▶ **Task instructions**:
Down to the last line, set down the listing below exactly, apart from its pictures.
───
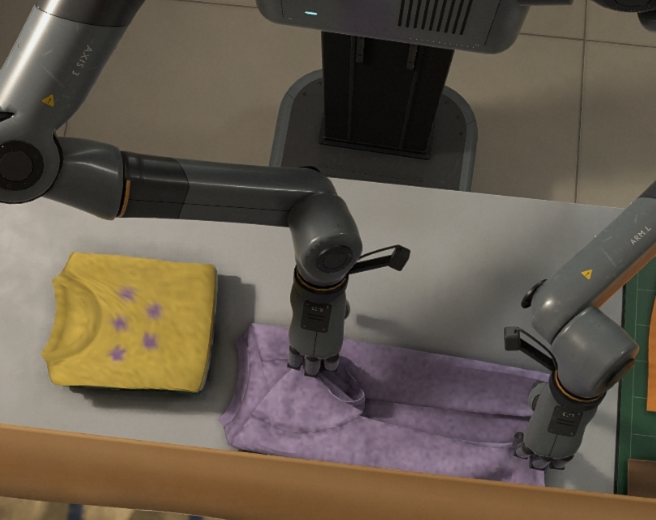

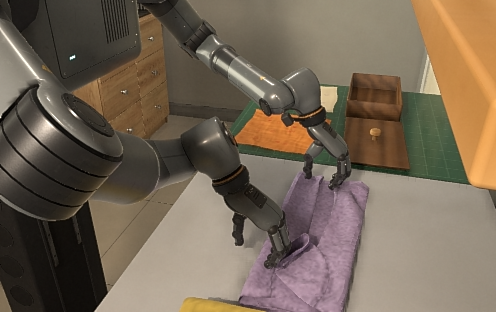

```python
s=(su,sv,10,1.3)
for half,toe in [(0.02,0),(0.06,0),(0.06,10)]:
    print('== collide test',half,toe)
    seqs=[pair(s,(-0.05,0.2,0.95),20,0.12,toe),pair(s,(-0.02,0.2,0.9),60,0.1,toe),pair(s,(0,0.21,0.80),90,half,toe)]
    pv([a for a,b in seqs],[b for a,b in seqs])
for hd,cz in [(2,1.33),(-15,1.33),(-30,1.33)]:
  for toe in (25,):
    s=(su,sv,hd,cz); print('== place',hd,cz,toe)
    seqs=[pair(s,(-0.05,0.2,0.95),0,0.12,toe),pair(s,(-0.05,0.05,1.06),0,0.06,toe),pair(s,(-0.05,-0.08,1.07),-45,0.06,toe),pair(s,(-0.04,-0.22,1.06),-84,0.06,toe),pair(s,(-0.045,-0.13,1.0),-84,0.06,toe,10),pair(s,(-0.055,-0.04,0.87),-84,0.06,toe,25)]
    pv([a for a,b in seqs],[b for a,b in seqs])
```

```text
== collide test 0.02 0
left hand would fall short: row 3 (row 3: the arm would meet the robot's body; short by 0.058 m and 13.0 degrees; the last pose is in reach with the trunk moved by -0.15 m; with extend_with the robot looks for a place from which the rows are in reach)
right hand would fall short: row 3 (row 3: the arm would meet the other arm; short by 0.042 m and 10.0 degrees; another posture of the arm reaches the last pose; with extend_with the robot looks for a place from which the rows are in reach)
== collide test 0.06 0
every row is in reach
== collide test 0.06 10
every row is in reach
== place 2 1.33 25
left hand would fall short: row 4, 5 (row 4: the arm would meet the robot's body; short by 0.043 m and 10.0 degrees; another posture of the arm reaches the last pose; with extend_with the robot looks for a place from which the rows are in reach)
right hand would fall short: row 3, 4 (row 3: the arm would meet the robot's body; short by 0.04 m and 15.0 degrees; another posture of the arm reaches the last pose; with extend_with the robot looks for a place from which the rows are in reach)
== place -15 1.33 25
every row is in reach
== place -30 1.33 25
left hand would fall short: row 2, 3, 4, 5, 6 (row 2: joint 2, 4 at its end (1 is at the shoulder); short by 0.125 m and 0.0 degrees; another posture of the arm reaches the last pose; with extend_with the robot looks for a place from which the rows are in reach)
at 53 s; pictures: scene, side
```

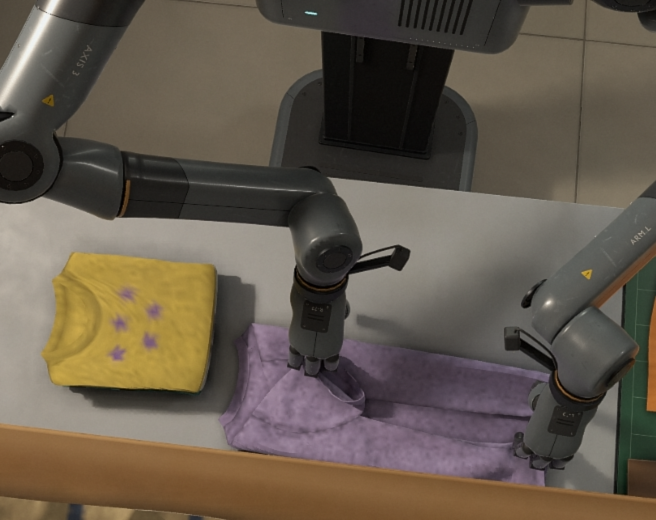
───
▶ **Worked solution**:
```python
s=(su,sv,10,1.3)
for half,toe in [(0.02,0),(0.06,0),(0.06,10)]:
    print('== collide test',half,toe)
    seqs=[pair(s,(-0.05,0.2,0.95),20,0.12,toe),pair(s,(-0.02,0.2,0.9),60,0.1,toe),pair(s,(0,0.21,0.80),90,half,toe)]
    pv([a for a,b in seqs],[b for a,b in seqs])
for hd,cz in [(2,1.33),(-15,1.33),(-30,1.33)]:
  for toe in (25,):
    s=(su,sv,hd,cz); print('== place',hd,cz,toe)
    seqs=[pair(s,(-0.05,0.2,0.95),0,0.12,toe),pair(s,(-0.05,0.05,1.06),0,0.06,toe),pair(s,(-0.05,-0.08,1.07),-45,0.06,toe),pair(s,(-0.04,-0.22,1.06),-84,0.06,toe),pair(s,(-0.045,-0.13,1.0),-84,0.06,toe,10),pair(s,(-0.055,-0.04,0.87),-84,0.06,toe,25)]
    pv([a for a,b in seqs],[b for a,b in seqs])
```

```text
== collide test 0.02 0
left hand would fall short: row 3 (row 3: the arm would meet the robot's body; short by 0.058 m and 13.0 degrees; the last pose is in reach with the trunk moved by -0.15 m; with extend_with the robot looks for a place from which the rows are in reach)
right hand would fall short: row 3 (row 3: the arm would meet the other arm; short by 0.042 m and 10.0 degrees; another posture of the arm reaches the last pose; with extend_with the robot looks for a place from which the rows are in reach)
== collide test 0.06 0
every row is in reach
== collide test 0.06 10
every row is in reach
== place 2 1.33 25
left hand would fall short: row 4, 5 (row 4: the arm would meet the robot's body; short by 0.043 m and 10.0 degrees; another posture of the arm reaches the last pose; with extend_with the robot looks for a place from which the rows are in reach)
right hand would fall short: row 3, 4 (row 3: the arm would meet the robot's body; short by 0.04 m and 15.0 degrees; another posture of the arm reaches the last pose; with extend_with the robot looks for a place from which the rows are in reach)
== place -15 1.33 25
every row is in reach
== place -30 1.33 25
left hand would fall short: row 2, 3, 4, 5, 6 (row 2: joint 2, 4 at its end (1 is at the shoulder); short by 0.125 m and 0.0 degrees; another posture of the arm reaches the last pose; with extend_with the robot looks for a place from which the rows are in reach)
at 53 s; pictures: scene, side
```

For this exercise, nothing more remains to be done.